Figure 8: Schematic describing the representation of the visual field in the SC in different rodent models.

Capitals and lower case letters illustrate zones of the visual field and corresponding retinocollicular projections, which are relative to right and left retina, respectively. The subscript ‘i’ indicates the furthest point of the visual field represented through the nasal border of the ipsilateral-projecting VTC of the retina. In wild-type animals, the zone of binocularity seen by the temporal retina is uniquely represented in the anterior SC so that ipsilateral projections result in an opposing polarity of topographic map (nasal–temporal retina projecting to anterior–posterior SC) relative to contralateral projections (temporal–nasal retina projecting anterior–posterior SC). In animals that undergo eye enucleation at birth, the ipsilateral fibers project continuously in the SC from across the retina with two polarities: an appropriate retinotopic map for normal ipsilateral projections in the anterior SC (nasal–temporal retina projecting anterior–posterior SC) and some aberrant projections in posterior SC by nasal retinal axons.
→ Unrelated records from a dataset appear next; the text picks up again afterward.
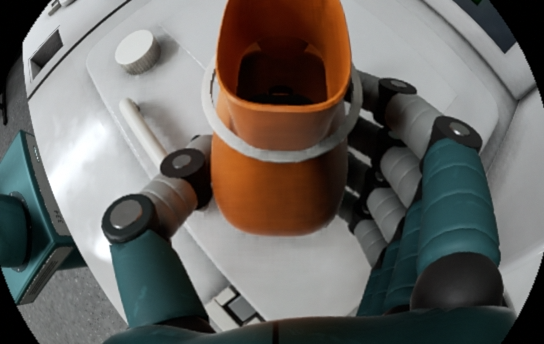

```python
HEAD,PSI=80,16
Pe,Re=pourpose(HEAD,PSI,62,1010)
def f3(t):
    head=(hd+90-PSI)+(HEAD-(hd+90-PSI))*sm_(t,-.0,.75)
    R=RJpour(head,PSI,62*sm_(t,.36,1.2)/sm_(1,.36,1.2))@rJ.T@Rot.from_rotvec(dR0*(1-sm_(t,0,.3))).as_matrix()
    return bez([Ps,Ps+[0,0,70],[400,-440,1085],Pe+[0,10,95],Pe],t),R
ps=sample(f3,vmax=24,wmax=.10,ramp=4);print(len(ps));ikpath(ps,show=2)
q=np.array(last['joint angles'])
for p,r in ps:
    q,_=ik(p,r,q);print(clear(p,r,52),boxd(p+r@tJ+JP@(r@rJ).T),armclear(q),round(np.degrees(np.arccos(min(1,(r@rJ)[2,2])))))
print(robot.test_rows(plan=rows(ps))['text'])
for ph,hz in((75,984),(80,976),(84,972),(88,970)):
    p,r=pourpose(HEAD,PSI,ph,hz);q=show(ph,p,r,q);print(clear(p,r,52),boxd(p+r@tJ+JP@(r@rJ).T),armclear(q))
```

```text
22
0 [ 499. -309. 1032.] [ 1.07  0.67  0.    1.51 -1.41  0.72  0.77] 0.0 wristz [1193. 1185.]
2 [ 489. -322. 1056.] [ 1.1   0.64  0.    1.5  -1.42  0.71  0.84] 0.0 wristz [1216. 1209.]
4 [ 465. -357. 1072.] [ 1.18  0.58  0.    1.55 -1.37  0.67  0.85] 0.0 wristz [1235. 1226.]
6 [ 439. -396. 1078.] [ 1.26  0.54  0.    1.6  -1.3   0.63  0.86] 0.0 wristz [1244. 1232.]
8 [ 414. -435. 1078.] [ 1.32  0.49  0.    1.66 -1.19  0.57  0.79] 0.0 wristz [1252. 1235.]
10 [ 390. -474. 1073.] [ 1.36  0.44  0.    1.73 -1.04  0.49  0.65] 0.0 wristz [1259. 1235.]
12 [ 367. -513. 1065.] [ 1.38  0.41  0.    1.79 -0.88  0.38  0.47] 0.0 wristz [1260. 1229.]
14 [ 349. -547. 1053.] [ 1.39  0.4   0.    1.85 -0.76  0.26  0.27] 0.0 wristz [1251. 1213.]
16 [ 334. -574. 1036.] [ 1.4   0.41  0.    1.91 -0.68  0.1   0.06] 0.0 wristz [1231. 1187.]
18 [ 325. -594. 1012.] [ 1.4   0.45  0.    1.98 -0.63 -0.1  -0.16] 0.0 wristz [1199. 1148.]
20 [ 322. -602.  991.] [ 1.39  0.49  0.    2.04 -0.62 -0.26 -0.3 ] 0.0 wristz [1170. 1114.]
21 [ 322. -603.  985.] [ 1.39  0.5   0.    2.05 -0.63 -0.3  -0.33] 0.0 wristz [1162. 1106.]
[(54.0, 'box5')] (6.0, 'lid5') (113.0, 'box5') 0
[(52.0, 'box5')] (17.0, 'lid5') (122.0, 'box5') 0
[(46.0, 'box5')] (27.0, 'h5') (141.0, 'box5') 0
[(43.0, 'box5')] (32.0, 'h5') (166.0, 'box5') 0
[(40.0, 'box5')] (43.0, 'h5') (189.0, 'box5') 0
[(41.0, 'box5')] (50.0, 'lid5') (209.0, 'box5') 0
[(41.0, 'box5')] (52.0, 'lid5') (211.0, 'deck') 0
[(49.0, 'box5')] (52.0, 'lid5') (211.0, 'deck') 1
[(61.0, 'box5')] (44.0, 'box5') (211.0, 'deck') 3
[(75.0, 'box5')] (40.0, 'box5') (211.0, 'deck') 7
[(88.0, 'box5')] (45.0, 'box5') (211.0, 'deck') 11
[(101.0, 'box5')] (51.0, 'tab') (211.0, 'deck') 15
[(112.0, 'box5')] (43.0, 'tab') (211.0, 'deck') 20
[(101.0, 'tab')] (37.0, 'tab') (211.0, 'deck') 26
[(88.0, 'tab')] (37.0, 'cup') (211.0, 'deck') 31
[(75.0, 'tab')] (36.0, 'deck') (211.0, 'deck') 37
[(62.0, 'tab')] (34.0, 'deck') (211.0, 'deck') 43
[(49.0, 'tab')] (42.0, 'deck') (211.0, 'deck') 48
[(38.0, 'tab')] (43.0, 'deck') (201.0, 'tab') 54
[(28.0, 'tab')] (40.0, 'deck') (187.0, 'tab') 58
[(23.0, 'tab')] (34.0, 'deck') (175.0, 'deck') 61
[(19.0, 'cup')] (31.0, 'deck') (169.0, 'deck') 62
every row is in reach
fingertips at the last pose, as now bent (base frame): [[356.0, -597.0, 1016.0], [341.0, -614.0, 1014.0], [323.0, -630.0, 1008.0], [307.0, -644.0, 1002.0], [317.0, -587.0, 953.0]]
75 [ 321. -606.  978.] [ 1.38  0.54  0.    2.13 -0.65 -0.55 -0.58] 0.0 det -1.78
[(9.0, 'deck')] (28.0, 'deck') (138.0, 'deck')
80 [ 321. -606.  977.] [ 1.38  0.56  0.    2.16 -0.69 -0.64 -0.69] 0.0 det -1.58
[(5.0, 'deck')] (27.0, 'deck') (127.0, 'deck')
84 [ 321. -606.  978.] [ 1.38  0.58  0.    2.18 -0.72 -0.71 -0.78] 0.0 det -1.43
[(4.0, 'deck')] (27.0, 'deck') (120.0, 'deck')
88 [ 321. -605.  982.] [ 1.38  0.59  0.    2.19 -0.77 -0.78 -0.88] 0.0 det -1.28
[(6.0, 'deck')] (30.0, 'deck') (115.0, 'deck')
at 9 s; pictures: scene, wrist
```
In our genetic lesion mutants (α-Del), contralateral projections form a generally appropriate topographic map, although less refined. In addition, they are unable to innervate the entire SC, leaving an anterior and posterior zone empty. Instead, RGC axons from the ipsilateral eye are occupying some of this empty space and form TZs in anterior and posterior SC, mapping according to contralateral retinotopic polarity. As a result, opposite temporal extremities of the visual fields (‘seen’ by the nasal poles of each retina) map adjacently in the posterior SC.